Recent weeks have offered a series of stark examples of the degree to which Beijing has attempted to bully U.S. companies into adopting its preferred line of thinking. Now Pence is using that conflict as a weapon in the American culture war over free speech and political correctness.

This month, the NBA landed in Beijing’s crosshairs after a team executive tweeted in support of the Hong Kong protest movement. Many of the league’s leading lights, including LeBron James, an outspoken supporter of civil rights movements in the United States, criticized the executive, Daryl Morey, who was behind the tweet.

“Some of the NBA’s biggest players and owners, who routinely exercise their freedom to criticize this country, lose their voices when it comes to the freedom and rights of the people of China,” Pence said on Thursday. “In siding with the Chinese Communist Party and silencing free speech, the NBA is acting like a wholly owned subsidiary of the authoritarian regime.”

With U.S. companies increasingly staking out liberal positions at odds with the Trump administration while also searching for a slice of the Chinese market, look for criticism on how those companies approach Beijing to be an increasing part of the ways that U.S. conservatives position themselves against firms such as Apple and Facebook.


3. Settling the great “decoupling” debate

Officials in Beijing do not view the U.S. trade war as a mere effort to secure marginal reforms on Chinese economic policy but as a way to decouple the country from the United States and to increasingly isolate it.

That fear isn’t exactly misplaced. Some of Trump’s most hawkish advisors want to achieve exactly such a goal, and on Thursday Pence tried to calm some of those fears.

“People sometimes ask whether the Trump administration seeks to ‘decouple’ from China,” Pence said on Thursday. “The answer is a resounding ‘no.’”

Rather than isolate Beijing, Pence said the United States seeks “engagement with China and China’s engagement with the wider world but engagement in a manner consistent with fairness, mutual respect, and the international rules of commerce.”


4. Emphasizing the intellectual property theft debate

Among the key reforms that American negotiators are seeking in their talks with Beijing over its economic policies is a halt to intellectual property theft. And according to Pence, such theft hasn’t really stopped, despite a pledge by China to do so.

Pence was referring to a pledge by Chinese President Xi Jinping to halt intellectual property theft through hacking, a promise that security companies say China has mostly kept.
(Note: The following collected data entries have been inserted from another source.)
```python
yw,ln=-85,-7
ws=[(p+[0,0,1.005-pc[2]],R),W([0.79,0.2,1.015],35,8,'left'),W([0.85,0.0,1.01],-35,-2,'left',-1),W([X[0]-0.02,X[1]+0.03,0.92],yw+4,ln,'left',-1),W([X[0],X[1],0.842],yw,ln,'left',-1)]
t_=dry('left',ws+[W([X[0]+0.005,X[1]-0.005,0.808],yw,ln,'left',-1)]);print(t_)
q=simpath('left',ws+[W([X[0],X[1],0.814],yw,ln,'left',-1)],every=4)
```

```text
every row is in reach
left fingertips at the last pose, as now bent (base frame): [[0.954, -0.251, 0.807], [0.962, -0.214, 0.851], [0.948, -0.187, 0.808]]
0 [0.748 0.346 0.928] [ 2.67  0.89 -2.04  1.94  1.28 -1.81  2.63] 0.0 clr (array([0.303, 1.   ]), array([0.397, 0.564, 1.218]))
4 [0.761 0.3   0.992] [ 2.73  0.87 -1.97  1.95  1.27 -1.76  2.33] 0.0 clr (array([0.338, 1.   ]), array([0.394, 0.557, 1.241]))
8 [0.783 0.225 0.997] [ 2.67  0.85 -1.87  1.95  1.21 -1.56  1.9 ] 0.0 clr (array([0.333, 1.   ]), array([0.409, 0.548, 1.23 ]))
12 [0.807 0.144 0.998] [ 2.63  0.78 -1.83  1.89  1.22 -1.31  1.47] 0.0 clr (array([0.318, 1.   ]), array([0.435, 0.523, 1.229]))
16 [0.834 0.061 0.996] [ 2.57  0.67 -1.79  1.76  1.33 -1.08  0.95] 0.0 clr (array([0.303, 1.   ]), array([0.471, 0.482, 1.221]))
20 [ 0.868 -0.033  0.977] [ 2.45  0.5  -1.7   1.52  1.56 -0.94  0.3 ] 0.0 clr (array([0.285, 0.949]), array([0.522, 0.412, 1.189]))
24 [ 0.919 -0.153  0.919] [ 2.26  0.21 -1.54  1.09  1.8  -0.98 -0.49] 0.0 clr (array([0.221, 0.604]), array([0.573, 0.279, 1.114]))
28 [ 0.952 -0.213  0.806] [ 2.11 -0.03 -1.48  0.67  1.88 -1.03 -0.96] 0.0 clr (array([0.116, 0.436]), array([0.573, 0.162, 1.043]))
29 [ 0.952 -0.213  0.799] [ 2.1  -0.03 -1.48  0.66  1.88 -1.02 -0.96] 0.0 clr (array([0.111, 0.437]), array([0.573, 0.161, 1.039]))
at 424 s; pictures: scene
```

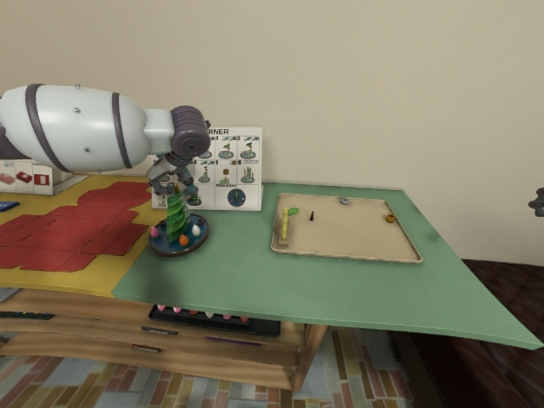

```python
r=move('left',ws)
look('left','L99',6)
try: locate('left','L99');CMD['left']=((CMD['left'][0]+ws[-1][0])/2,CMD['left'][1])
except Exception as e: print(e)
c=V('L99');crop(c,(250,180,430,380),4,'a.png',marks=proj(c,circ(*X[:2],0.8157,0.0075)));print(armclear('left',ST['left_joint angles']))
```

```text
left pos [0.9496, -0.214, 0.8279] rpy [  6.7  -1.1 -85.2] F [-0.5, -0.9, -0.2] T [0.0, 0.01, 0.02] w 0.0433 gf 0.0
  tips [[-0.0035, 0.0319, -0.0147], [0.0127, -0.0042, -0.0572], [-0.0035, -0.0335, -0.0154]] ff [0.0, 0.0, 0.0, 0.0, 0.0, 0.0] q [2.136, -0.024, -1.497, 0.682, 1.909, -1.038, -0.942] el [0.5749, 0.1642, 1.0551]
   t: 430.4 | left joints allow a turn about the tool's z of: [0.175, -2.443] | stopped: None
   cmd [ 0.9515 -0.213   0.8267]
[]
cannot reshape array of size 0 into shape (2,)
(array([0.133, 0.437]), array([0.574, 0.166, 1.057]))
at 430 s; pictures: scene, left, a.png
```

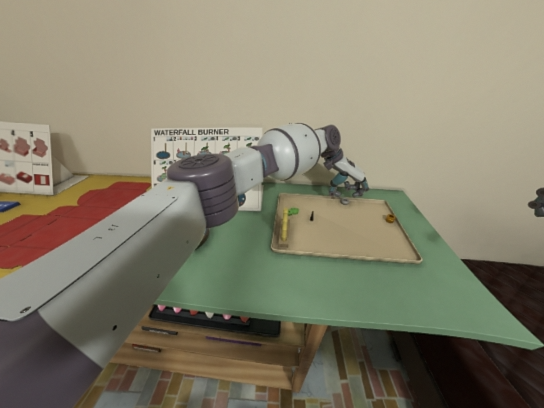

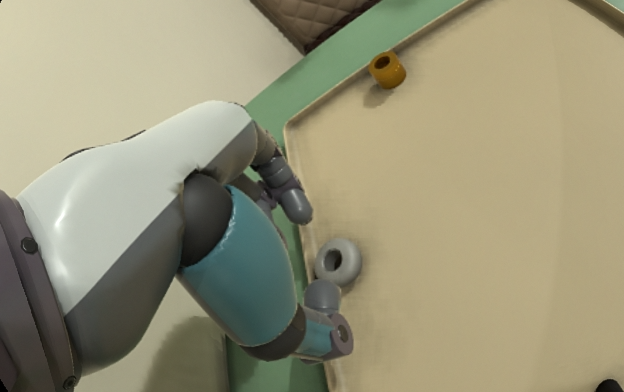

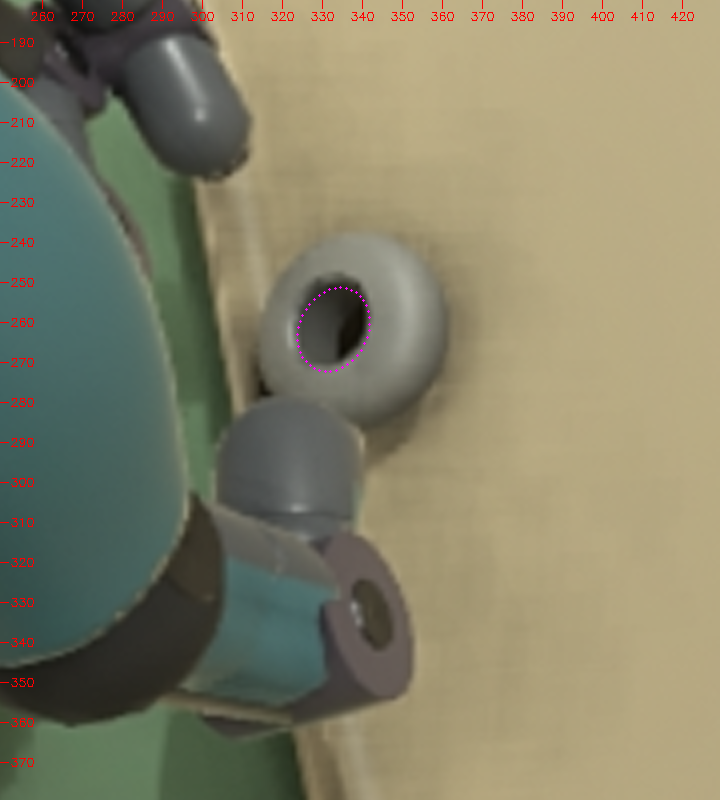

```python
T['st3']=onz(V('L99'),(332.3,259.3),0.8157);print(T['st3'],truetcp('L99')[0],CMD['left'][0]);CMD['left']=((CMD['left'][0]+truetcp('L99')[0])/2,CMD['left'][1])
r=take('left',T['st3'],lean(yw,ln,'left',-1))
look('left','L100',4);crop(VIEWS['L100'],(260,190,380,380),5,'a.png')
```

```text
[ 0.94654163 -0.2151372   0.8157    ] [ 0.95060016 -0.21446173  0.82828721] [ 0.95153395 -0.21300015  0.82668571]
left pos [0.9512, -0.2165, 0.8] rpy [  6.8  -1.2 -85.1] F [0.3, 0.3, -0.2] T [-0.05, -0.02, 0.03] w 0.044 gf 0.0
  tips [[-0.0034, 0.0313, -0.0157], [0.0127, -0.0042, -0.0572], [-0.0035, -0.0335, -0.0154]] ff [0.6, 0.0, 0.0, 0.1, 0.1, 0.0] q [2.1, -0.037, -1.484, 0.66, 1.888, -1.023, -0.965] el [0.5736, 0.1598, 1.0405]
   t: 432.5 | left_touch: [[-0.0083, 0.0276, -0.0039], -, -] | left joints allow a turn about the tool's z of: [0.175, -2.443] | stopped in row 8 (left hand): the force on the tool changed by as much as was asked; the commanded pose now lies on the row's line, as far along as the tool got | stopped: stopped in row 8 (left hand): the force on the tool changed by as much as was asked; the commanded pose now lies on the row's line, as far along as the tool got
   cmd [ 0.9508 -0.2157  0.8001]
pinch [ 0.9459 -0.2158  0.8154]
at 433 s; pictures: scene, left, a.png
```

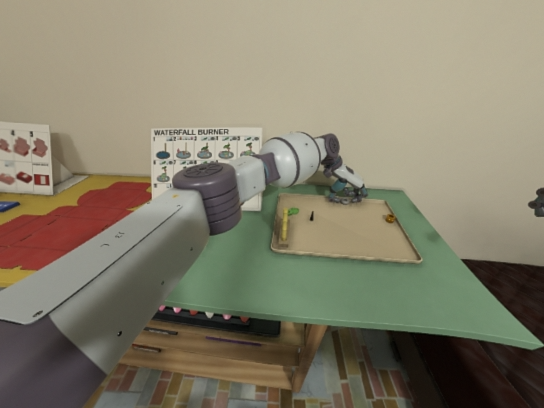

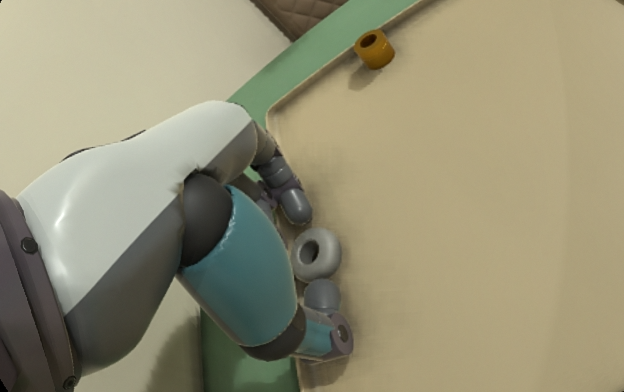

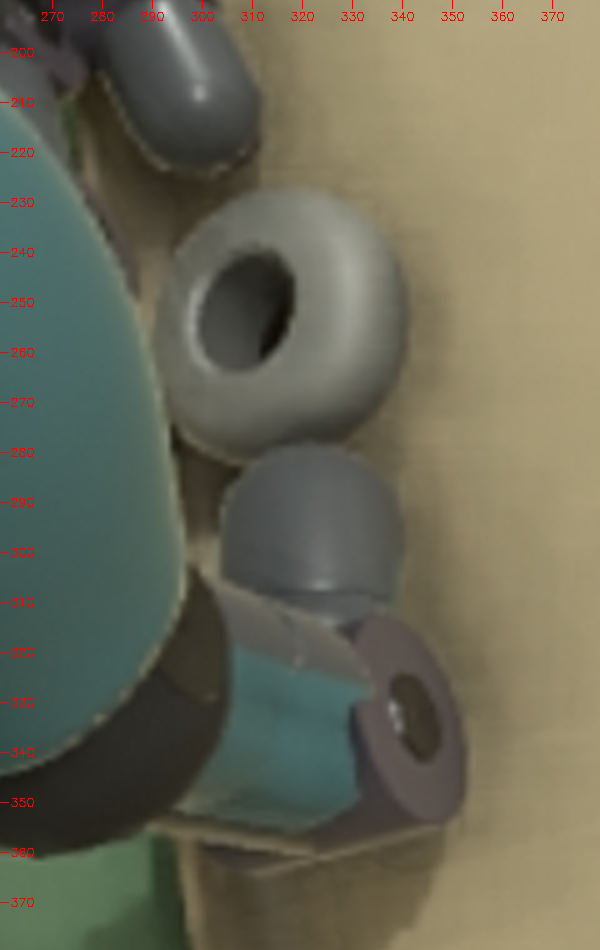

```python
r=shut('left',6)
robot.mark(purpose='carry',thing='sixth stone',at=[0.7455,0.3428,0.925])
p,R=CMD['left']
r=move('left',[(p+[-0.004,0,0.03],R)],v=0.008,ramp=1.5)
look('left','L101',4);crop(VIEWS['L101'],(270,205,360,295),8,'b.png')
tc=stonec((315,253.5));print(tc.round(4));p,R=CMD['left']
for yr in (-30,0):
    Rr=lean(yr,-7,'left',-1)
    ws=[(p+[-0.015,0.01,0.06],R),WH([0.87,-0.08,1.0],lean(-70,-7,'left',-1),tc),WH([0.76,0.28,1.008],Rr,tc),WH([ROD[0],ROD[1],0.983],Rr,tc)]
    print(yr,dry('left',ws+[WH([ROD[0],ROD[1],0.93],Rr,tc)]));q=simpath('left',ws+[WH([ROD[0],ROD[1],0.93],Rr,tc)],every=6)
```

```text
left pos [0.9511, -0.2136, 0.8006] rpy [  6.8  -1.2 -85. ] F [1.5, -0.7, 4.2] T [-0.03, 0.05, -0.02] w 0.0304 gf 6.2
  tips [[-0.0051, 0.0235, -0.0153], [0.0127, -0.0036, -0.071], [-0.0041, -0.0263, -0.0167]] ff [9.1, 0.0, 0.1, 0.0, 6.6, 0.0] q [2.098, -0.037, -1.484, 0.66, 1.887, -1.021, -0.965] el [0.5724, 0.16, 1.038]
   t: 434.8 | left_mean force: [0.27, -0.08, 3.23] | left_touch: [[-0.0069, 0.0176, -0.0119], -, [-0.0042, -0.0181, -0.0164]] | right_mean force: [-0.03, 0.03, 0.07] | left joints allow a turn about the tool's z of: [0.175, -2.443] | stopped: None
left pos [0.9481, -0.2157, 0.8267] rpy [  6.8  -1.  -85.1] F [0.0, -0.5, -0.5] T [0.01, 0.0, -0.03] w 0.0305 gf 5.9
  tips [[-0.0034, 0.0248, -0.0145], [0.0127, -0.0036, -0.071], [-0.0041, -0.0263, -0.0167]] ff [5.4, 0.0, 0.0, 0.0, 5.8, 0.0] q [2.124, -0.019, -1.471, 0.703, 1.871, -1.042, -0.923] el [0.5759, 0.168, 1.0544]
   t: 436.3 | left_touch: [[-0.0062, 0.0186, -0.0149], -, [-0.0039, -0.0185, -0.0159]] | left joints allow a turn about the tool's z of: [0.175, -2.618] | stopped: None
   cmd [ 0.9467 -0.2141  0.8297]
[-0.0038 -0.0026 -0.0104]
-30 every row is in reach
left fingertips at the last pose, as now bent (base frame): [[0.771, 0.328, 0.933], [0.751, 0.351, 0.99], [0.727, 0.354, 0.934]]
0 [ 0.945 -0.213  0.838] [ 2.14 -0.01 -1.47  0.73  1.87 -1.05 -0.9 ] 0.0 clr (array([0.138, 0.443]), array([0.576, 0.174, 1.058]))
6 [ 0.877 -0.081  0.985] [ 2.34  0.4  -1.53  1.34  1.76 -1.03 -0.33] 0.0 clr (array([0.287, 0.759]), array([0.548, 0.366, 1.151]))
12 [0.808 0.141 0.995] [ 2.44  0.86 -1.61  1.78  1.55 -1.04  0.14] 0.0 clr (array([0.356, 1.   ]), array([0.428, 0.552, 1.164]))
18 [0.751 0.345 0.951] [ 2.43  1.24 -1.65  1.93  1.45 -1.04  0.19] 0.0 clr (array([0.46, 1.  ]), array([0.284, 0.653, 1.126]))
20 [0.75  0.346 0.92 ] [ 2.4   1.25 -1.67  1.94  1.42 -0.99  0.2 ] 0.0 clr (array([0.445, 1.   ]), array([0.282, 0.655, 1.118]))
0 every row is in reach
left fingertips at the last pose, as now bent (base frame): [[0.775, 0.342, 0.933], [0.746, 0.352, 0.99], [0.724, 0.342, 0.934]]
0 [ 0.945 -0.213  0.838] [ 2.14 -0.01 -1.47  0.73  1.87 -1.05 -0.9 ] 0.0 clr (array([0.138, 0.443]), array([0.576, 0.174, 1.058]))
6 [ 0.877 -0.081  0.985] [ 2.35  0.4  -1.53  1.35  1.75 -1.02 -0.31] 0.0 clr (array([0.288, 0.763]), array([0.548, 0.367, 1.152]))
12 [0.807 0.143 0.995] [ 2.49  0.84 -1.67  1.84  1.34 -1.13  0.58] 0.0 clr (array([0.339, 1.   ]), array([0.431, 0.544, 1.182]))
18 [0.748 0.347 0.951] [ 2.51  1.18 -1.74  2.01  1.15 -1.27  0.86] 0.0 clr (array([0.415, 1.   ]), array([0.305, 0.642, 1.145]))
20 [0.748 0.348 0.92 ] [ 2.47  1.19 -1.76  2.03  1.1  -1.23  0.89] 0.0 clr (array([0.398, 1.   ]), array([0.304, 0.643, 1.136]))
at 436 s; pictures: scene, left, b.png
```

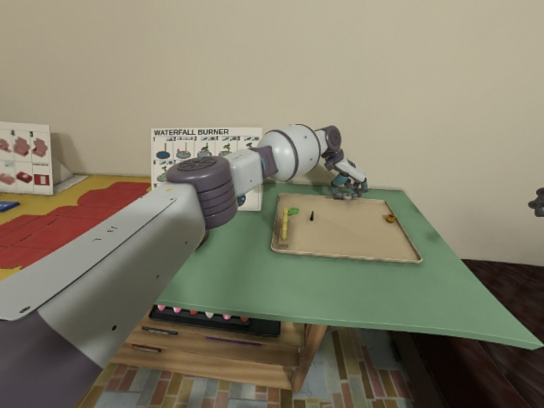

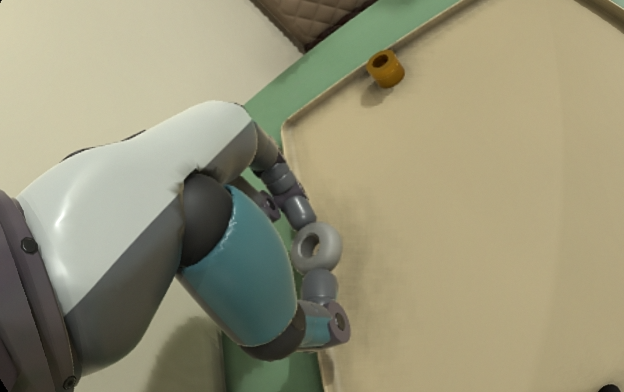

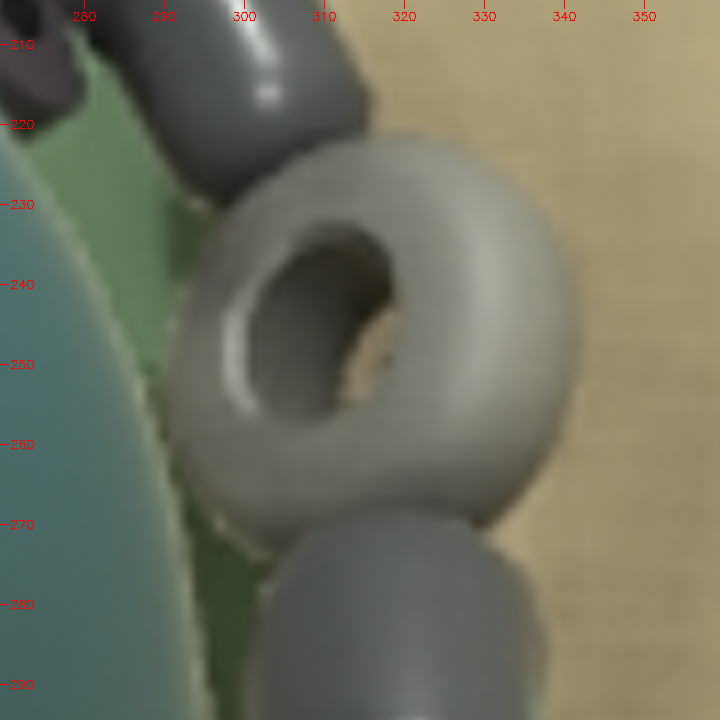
But on Thursday, Pence claimed that “American enterprises continue to lose hundreds of billions of dollars each year in intellectual property theft.”

Beijing now appears to be doing less hacking to steal corporate secrets and instead using a mix of old-school and digital tricks, such as recruiting spies inside companies and targeting for acquisitions companies whose technology it is interested in. But it isn’t clear that such theft is happening on the scale described by Pence, nor is it clear that Beijing is actually in violation of the agreement it signed in 2015.


5. The political meddling bugaboo

When Pence delivered his last major address on China, he raised eyebrows by accusing Beijing of “meddling in America’s democracy” and attempting to oust Trump, a claim that appeared to equate Chinese propaganda efforts with Russia’s more direct interference in U.S. politics. Analysts criticized that argument as misconstruing the threat posed by China.

A year later, the question of Chinese interference in U.S. politics has taken on a new significance in Washington after Trump asked Beijing to investigate the business activities of former Vice President Joe Biden’s son Hunter Biden.

So on Thursday, Pence refrained from taking up the issue directly and instead slipped in a defensive jibe on the issue: “Beijing’s economic and strategic actions, its attempts to shape American public opinion, prove out what I said a year ago, and it’s just as true today: China wants a different American president.”

Elias Groll was an assistant editor and staff writer at Foreign Policy from 2013-2019.